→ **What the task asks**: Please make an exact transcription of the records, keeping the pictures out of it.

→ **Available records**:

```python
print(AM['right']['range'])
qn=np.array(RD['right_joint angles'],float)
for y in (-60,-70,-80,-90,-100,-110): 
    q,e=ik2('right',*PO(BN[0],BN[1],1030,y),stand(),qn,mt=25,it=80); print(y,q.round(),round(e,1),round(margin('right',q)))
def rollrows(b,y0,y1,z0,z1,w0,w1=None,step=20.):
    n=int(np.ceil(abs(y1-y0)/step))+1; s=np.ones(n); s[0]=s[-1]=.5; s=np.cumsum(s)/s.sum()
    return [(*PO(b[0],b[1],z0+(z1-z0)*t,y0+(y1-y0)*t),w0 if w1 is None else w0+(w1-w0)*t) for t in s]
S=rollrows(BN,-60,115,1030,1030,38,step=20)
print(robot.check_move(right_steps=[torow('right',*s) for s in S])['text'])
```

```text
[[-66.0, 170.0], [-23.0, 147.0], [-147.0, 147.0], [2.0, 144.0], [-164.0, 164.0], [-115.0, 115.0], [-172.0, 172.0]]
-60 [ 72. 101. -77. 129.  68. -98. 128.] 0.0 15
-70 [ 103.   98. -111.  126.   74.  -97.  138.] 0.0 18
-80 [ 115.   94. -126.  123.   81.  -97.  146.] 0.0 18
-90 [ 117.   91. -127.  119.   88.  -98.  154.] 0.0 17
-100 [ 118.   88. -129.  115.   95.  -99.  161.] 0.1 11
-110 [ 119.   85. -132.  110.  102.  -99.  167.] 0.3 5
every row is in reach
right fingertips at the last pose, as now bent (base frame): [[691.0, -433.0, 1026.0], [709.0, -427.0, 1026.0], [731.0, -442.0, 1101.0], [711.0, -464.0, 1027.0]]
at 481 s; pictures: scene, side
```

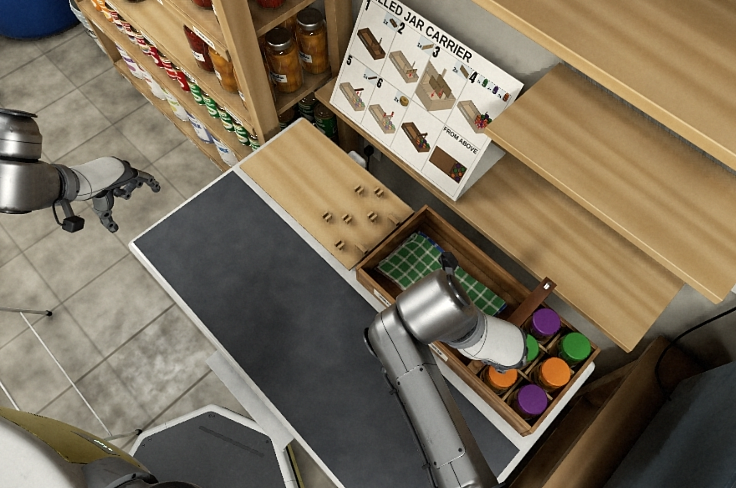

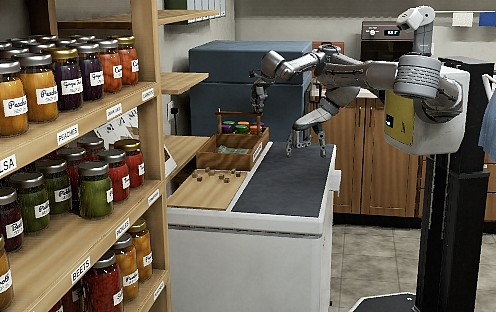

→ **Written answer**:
```python
print(AM['right']['range'])
qn=np.array(RD['right_joint angles'],float)
for y in (-60,-70,-80,-90,-100,-110): 
    q,e=ik2('right',*PO(BN[0],BN[1],1030,y),stand(),qn,mt=25,it=80); print(y,q.round(),round(e,1),round(margin('right',q)))
def rollrows(b,y0,y1,z0,z1,w0,w1=None,step=20.):
    n=int(np.ceil(abs(y1-y0)/step))+1; s=np.ones(n); s[0]=s[-1]=.5; s=np.cumsum(s)/s.sum()
    return [(*PO(b[0],b[1],z0+(z1-z0)*t,y0+(y1-y0)*t),w0 if w1 is None else w0+(w1-w0)*t) for t in s]
S=rollrows(BN,-60,115,1030,1030,38,step=20)
print(robot.check_move(right_steps=[torow('right',*s) for s in S])['text'])
```

```text
[[-66.0, 170.0], [-23.0, 147.0], [-147.0, 147.0], [2.0, 144.0], [-164.0, 164.0], [-115.0, 115.0], [-172.0, 172.0]]
-60 [ 72. 101. -77. 129.  68. -98. 128.] 0.0 15
-70 [ 103.   98. -111.  126.   74.  -97.  138.] 0.0 18
-80 [ 115.   94. -126.  123.   81.  -97.  146.] 0.0 18
-90 [ 117.   91. -127.  119.   88.  -98.  154.] 0.0 17
-100 [ 118.   88. -129.  115.   95.  -99.  161.] 0.1 11
-110 [ 119.   85. -132.  110.  102.  -99.  167.] 0.3 5
every row is in reach
right fingertips at the last pose, as now bent (base frame): [[691.0, -433.0, 1026.0], [709.0, -427.0, 1026.0], [731.0, -442.0, 1101.0], [711.0, -464.0, 1027.0]]
at 481 s; pictures: scene, side
```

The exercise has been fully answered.